- theatrical release poster
- Directed by: William Beaudine
- Written by: Frank Launder Edgar Wallace (novel)
- Produced by: Irving Asher
- Starring: Max Miller Hal Walters Clarice Mayne
- Cinematography: Basil Emmott
- Production company: Warner Brothers-First National Productions
- Distributed by: Warner Bros.
- Release date: September 1936;
- Running time: 86 minutes
- Country: United Kingdom
- Language: English

= Educated Evans (film) =

1936 film

Educated Evans is a lost 1936 British comedy film, directed by William Beaudine and starring Max Miller, Clarice Mayne and Hal Walters. The film, set in the world of horse racing, was written by Frank Launder based on the 1924 novel of the same title by Edgar Wallace. It was made at Teddington Studios, with sets designed by Peter Proud. The story was later adapted into the BBC television series Educated Evans (1957–1958).

== Preservation status ==
The British Film Institute has classed Educated Evans as a lost film, included on its "75 Most Wanted" list of missing British feature films. The BFI National Archive holds a collection of stills but no film or video materials.
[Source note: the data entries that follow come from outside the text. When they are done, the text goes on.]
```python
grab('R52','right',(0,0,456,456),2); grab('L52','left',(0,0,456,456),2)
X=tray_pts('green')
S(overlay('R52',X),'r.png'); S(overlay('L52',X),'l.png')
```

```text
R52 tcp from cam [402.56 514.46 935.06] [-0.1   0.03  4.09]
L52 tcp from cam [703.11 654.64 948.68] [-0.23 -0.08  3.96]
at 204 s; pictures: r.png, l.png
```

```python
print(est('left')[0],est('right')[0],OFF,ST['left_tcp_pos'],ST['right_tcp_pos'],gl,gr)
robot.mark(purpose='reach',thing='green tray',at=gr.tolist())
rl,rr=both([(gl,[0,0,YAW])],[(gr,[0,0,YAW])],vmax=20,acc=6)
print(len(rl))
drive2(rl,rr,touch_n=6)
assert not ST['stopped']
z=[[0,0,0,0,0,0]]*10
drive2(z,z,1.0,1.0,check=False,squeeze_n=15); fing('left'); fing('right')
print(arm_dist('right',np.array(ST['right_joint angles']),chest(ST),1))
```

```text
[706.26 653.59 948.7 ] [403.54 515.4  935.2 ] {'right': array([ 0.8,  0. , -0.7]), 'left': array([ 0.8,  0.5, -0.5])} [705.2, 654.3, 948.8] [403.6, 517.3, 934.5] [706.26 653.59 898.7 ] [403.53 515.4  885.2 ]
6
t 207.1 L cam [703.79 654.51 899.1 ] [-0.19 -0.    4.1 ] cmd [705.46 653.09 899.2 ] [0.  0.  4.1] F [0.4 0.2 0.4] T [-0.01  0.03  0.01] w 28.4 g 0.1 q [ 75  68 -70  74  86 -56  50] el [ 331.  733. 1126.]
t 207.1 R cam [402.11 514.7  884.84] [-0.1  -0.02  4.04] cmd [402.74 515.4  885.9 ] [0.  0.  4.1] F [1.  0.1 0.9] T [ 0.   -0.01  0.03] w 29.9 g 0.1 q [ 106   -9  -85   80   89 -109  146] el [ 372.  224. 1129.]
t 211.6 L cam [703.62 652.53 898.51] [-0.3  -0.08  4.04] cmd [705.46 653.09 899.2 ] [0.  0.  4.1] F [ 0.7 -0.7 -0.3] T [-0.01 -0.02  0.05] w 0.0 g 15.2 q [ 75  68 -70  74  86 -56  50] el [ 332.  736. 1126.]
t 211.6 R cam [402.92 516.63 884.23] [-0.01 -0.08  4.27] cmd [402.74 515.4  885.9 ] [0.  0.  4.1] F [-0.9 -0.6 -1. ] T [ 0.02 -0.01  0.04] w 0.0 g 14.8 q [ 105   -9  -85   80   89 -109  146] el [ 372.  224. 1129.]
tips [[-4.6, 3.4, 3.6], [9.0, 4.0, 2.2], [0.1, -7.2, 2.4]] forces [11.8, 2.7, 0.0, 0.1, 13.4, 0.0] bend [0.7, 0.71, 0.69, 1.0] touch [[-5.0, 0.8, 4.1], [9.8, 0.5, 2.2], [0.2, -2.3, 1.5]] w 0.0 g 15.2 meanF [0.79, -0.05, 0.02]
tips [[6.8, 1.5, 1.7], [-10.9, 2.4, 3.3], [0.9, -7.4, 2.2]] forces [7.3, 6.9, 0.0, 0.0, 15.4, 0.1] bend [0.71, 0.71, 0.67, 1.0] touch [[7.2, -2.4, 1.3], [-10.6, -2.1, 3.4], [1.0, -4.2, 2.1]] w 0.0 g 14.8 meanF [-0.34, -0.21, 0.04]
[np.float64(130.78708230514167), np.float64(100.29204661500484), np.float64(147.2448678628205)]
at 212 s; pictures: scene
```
A sequel Thank Evans was released in 1938; it too is missing with only 1 minute of film found.

==Plot==
Cockney racing tipster Evans is asked by a nouveau riche and socially aspirant couple to train a racehorse they have bought. The couple know nothing about horse racing, but believe that ownership of a successful racehorse will be their entrée into the high society racing set. Evans does not own a stable, so the horse has to live with him and his two lodgers in an urban mews. He has to keep constantly on his toes, as circumstances continually threaten to reveal to the horse's owners the ramshackle conditions in which the animal is kept.

Despite its less than ideal training environment, the horse turns out to have a natural talent and great racing potential. It does well in its outings, and is entered for a prestigious race. Shortly before the big day, disaster strikes when the horse is stolen. Evans has to track down and outwit the crooks, and manages to recover the horse in the nick of time. Feeling confident of the horse's chances, Evans places a substantial bet on it to win the race. In his excitement however, he makes a mistake and accidentally lays the bet on a no-hope nag at ridiculously long odds. The race turns out to be a sensation, with all the favourites including Evans' horse failing to finish for one reason or another. The hopeless carthorse Evans backed in error crosses the line first and he makes a huge financial profit.

==Cast==
- Max Miller as Educated Evans
- Clarice Mayne as Emily Hackett
- Hal Walters as Nobby
- Albert Whelan as Sgt. Challoner
- Nancy O'Neil as Mary
- George Merritt as Joe Markham
- Frederick Burtwell as Hubert
- Julien Mitchell as Arthur Hackett
- Percy Walsh as Captain Reed
- Prince Monolulu as himself

==Reception==
The Monthly Film Bulletin wrote: "Max Miller riotously funny as a racing tipster calling himself Educated Evans. He holds the field almost entirely on his own with a never-ending stream of apparently effortless wisecracks. His plausibility rescues him from all his escapades and the film ends with his winning a fortune by backing the wrong horse. The rest of the characters are very well cast to type with the exception of the girl Mary and her brother Jimmy who are altogether too refined for their surroundings. The race-course scenes are well photographed but the mews scenes were obviously painted sets. In all, good straightforward slapstick with farcical situations."

Kine Weekly called the film "an excellent popular booking... already past the box-office post".

The Daily Film Renter wrote: "Max Miller giving breezy performance as sharp-witted cockney tipster involved in hilarious misadventures with stolen racehorse. Star's continuous flow of cheeky patter constitutes riotously funny highlight, while realistic racing shots, suggestions of romance, and stabling of valuable steed in Camden Town tenement provide additional angles. A picture that will click with all audiences and will find favour everywhere."

Picturegoer wrote: "That the picture is a complete and riotously humorous success is mainly due to [Miller's] amazing vitality and untiring, quick-fire patter. The picture is the British equivalent to an American wise-cracking farce and William Beaudine has directed it with a speed and a perfect timing of gags which makes it equal to the best of its transatlantic prototypes."

Picture Show wrote: "Max Miller has a role that suits him down to-the ground in this comedy... and Max Miller's exuberant personality and his ceaseless, high-powered patter are practically all the film. The supporting cast is good."

McCarthy's Report wrote: "though a one man show, there is plenty of popular entertainment to be found in the dialogue, the animated racecourse scenes and many tricks of the trade".